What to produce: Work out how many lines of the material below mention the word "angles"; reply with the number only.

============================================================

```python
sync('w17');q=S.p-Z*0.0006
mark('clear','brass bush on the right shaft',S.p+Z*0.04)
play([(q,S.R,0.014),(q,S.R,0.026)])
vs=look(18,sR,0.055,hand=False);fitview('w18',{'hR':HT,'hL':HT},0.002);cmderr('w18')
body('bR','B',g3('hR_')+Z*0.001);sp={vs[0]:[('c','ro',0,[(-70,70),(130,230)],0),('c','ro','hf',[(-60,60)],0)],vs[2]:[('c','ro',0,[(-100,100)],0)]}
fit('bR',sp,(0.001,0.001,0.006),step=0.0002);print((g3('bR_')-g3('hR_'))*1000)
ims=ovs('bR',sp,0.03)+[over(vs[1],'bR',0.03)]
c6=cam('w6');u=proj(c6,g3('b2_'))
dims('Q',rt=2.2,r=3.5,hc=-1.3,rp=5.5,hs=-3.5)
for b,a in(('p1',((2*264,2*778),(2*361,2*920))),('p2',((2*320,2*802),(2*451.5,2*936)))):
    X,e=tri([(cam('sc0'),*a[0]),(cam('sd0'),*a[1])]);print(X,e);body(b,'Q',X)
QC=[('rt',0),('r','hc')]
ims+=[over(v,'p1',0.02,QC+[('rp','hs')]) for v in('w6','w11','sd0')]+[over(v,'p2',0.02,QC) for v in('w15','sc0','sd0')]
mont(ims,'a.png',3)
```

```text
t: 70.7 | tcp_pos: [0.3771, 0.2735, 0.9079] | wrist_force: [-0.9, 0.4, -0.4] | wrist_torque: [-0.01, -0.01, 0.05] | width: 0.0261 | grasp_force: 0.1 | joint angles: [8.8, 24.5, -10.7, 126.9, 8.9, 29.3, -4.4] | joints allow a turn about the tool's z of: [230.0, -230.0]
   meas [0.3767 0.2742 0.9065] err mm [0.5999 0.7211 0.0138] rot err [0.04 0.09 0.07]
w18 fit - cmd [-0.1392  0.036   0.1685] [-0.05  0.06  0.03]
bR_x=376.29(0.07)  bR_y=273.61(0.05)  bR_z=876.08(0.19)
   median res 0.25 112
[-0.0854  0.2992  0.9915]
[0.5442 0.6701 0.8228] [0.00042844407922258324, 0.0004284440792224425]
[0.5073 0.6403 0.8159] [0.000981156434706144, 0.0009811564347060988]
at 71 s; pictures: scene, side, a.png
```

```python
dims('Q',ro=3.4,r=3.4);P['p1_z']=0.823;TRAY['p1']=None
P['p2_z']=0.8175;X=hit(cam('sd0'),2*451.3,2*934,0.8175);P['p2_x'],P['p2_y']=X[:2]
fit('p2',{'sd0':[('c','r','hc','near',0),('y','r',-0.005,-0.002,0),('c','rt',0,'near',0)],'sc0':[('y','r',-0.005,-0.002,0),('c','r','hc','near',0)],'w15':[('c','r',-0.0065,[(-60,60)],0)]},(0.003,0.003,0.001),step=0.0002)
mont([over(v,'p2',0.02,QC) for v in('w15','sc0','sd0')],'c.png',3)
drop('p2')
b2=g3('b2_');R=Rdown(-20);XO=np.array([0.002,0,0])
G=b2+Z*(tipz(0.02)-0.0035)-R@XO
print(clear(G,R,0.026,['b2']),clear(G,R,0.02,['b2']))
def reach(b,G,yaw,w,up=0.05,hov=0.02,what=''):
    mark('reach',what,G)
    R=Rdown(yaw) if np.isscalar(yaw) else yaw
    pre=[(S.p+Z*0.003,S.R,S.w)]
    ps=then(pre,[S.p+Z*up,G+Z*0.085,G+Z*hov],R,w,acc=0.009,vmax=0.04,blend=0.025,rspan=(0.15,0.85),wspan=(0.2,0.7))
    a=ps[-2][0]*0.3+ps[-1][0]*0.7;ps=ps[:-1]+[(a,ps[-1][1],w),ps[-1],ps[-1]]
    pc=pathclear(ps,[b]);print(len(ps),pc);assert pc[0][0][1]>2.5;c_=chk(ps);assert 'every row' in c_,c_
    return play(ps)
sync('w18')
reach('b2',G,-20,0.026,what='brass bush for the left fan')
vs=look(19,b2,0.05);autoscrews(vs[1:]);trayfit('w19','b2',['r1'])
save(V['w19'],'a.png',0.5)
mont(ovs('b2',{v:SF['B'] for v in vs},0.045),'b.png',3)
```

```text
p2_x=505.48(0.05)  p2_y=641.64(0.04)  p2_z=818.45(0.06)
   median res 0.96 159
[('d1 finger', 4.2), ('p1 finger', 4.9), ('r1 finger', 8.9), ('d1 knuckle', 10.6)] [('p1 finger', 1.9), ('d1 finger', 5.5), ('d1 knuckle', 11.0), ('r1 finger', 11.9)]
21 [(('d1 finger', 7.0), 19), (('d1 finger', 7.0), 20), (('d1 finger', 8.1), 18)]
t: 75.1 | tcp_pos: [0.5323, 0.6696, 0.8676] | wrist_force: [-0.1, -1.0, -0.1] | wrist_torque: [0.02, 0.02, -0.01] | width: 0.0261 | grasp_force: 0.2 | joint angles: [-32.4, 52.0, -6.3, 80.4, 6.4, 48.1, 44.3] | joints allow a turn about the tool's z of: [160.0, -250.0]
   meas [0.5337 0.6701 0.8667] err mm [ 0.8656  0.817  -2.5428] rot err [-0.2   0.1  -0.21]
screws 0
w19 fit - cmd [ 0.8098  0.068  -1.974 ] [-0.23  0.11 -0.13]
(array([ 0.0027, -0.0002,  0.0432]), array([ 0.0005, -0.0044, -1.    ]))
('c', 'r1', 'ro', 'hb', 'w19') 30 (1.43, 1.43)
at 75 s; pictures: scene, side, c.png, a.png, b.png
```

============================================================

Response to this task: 2